Mixins & Traits - Compose behaviors from multiple sources without deep inheritance. Examples: Scala traits, Rust traits, TypeScript intersections.


Configuration Patterns

Feature Toggles - Decouple deployment from release by shipping new code behind flags. Enables trunk-based development, A/B testing, gradual rollouts.

Strategy Configuration - Externalize algorithmic choices to configuration files.

Convention over Configuration - Reduce wiring through established defaults and naming conventions.


Component Models

Component-Based Architecture - Build self-contained components with defined interfaces managing own state. Examples: React, Vue, server-side component frameworks.

Entity-Component-System (ECS) - Separate identity (entities), data (components), behavior (systems). Use for game development, highly dynamic systems.

Service-Oriented / Microservices - Apply component thinking at system level with process isolation boundaries.


Creational Patterns

Registry Pattern - Maintain collection of implementations keyed by type/name, queried at runtime.

Abstract Factory - Create families of related objects without specifying concrete classes.

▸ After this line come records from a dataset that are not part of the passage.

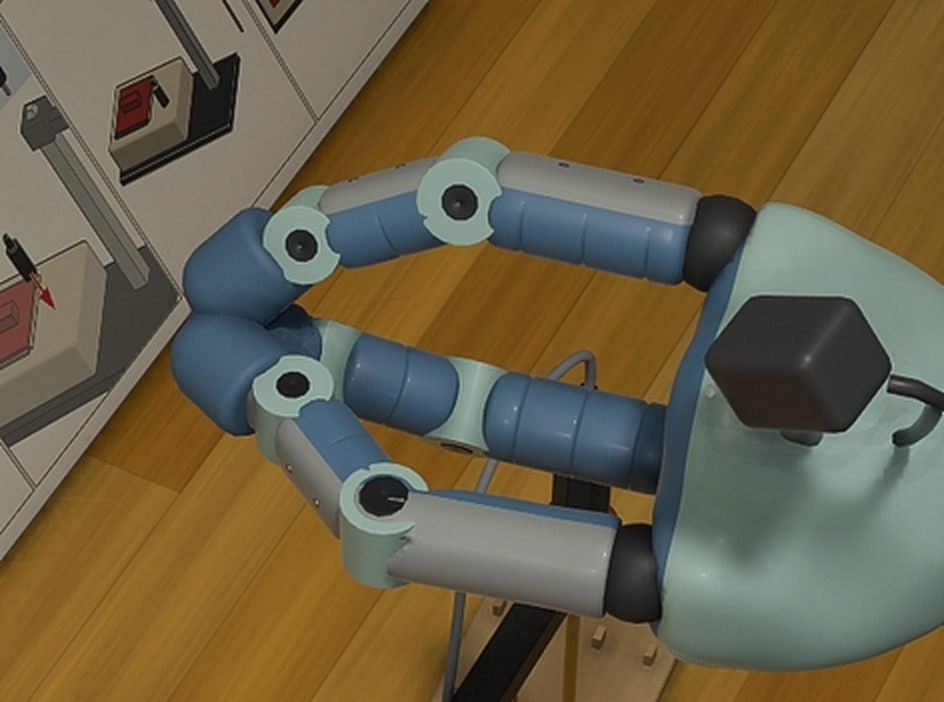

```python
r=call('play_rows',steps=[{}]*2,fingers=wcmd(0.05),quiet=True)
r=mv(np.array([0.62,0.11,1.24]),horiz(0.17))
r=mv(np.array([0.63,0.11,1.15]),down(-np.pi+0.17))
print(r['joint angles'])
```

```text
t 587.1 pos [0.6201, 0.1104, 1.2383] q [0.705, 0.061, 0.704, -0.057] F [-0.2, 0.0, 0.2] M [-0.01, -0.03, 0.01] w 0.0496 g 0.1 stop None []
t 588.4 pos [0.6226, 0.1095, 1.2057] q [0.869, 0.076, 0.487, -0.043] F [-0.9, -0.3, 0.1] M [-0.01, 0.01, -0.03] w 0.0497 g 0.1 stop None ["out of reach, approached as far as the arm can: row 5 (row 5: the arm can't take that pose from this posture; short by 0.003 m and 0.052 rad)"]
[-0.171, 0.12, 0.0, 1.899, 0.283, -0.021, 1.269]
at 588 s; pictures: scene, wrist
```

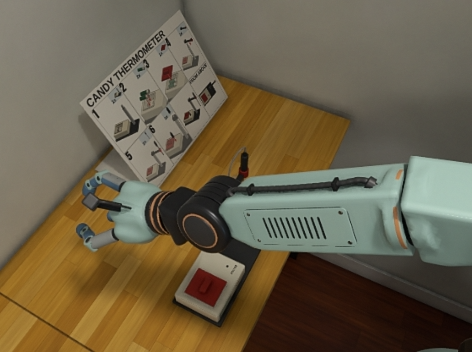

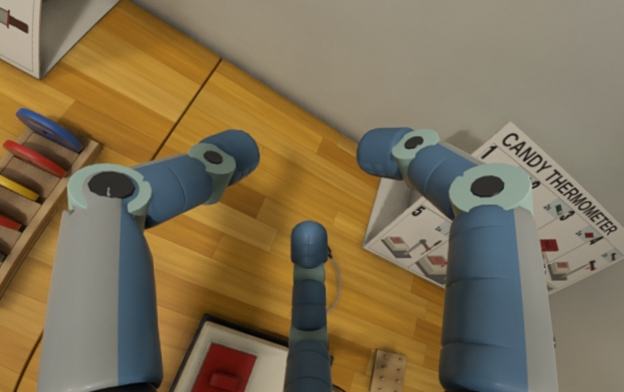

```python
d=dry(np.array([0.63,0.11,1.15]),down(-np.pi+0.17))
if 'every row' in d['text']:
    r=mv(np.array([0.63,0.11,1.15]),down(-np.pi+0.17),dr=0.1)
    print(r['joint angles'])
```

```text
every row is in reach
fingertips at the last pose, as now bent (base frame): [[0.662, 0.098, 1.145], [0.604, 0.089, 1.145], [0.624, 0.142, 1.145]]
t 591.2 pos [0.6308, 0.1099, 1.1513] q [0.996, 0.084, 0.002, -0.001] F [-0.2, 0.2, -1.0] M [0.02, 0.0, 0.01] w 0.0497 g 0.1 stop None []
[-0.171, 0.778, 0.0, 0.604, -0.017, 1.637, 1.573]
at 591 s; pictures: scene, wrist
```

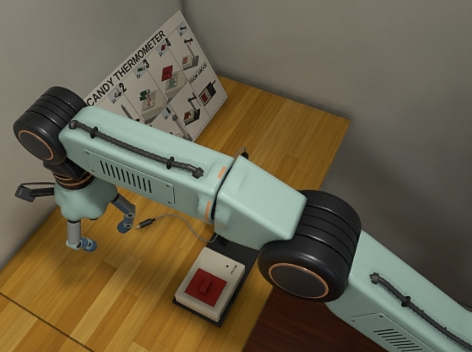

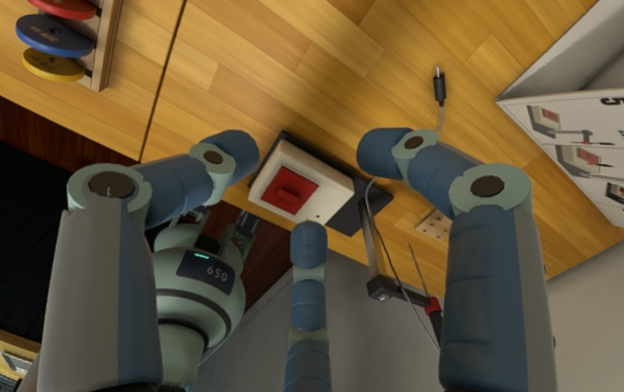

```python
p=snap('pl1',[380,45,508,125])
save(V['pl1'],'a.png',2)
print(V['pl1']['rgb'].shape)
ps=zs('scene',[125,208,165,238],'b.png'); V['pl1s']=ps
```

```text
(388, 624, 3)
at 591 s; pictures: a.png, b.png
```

Prototype Pattern - Create objects by cloning prototypes, avoiding direct class instantiation.


SAM Pattern (State-Action-Model)

Functional decomposition for reactive systems:

  • State: Pure representation of current state
  • Action: Pure functions proposing state changes
  • Model: State acceptor enforcing business rules

Loop: View renders State → Actions propose → Model accepts/rejects → State updates.

Provides natural boundaries between representation, proposals, and validation.